O Equipo Bomba de Infusão

Em resumo, o que é a Bomba de infusão?

A bomba de infusão é um dispositivo médico que fornece fluidos, tais como nutrientes e medicamentos no corpo de um paciente em quantidades controladas.

Também podem ser utilizadas na residência de pacientes que precisam de cuidados especiais (home care). Podem ser fornecidas substâncias como insulina ou outros hormônios, antibióticos, medicamentos controlados como drogas vasoativas, sedo analgesias, medicamentos quimioterápicos e analgésicos.

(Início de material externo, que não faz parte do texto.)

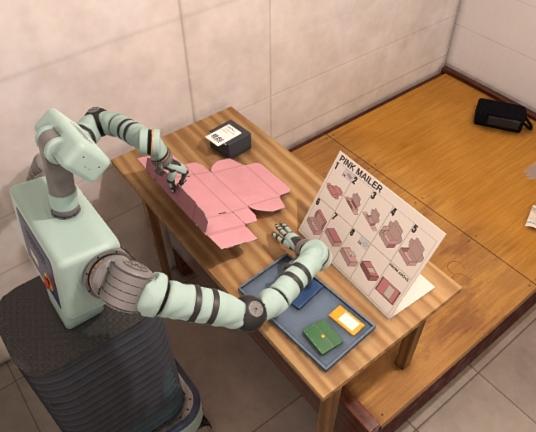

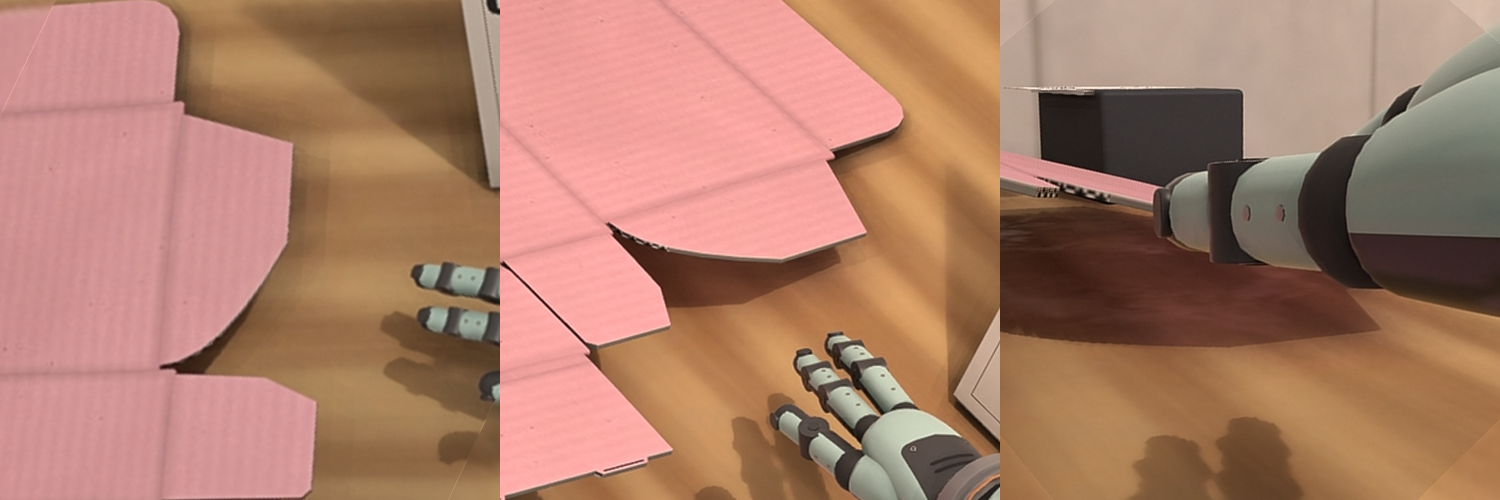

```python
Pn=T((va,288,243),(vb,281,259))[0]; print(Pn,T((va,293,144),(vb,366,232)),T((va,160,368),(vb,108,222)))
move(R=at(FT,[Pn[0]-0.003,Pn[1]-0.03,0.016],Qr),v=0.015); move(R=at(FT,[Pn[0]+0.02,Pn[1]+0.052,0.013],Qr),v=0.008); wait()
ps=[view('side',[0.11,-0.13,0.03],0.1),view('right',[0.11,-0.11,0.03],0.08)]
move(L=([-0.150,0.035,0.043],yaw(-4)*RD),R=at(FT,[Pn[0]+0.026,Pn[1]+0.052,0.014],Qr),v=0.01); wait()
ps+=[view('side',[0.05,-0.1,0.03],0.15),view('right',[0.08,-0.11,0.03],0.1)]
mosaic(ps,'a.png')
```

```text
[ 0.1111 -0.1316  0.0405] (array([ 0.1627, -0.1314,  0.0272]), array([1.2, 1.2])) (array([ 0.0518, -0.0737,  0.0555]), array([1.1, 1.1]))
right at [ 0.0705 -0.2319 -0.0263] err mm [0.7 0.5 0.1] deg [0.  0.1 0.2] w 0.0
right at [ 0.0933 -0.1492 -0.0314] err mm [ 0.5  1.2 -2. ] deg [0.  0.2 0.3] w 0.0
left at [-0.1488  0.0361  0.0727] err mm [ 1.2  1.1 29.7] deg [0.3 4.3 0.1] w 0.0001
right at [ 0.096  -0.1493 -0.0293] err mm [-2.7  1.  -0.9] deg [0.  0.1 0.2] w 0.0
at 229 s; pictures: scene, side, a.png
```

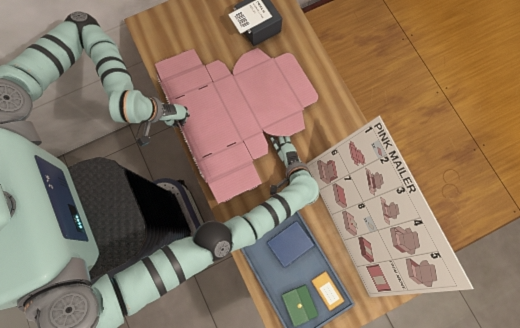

Muitas vezes a administração de medicamentos, seja no ambiente hospitalar ou mesmo nos cuidados domiciliares “home care”, requer um controle rigoroso e maior precisão, nestes casos a utilização da bomba de infusão é imprescindível. Mas não somente medicação requer o uso da bomba de infusão também pacientes com necessidades nutricionais específicas.

Portanto a bomba de infusão deve ser considerada essencial na estruturação de um serviço de saúde que ofereça uma solução completa ao paciente.

O que é o Equipo de Bomba de Infusão?

É nada mais que um equipo de soro padrão, porém com um sistema de silicone em seu centro, para bombear e controlar os líquidos a serem infundidos para dentro do corpo. Normalmente o material utilizado é o silicone, que proporciona maior precisão e durabilidade (até 48 horas). Também são equipos especiais as que utilizam métodos como as membranas flexíveis acopladas a válvulas de esferas ou laminares que só permitem o fluxo unidirecional.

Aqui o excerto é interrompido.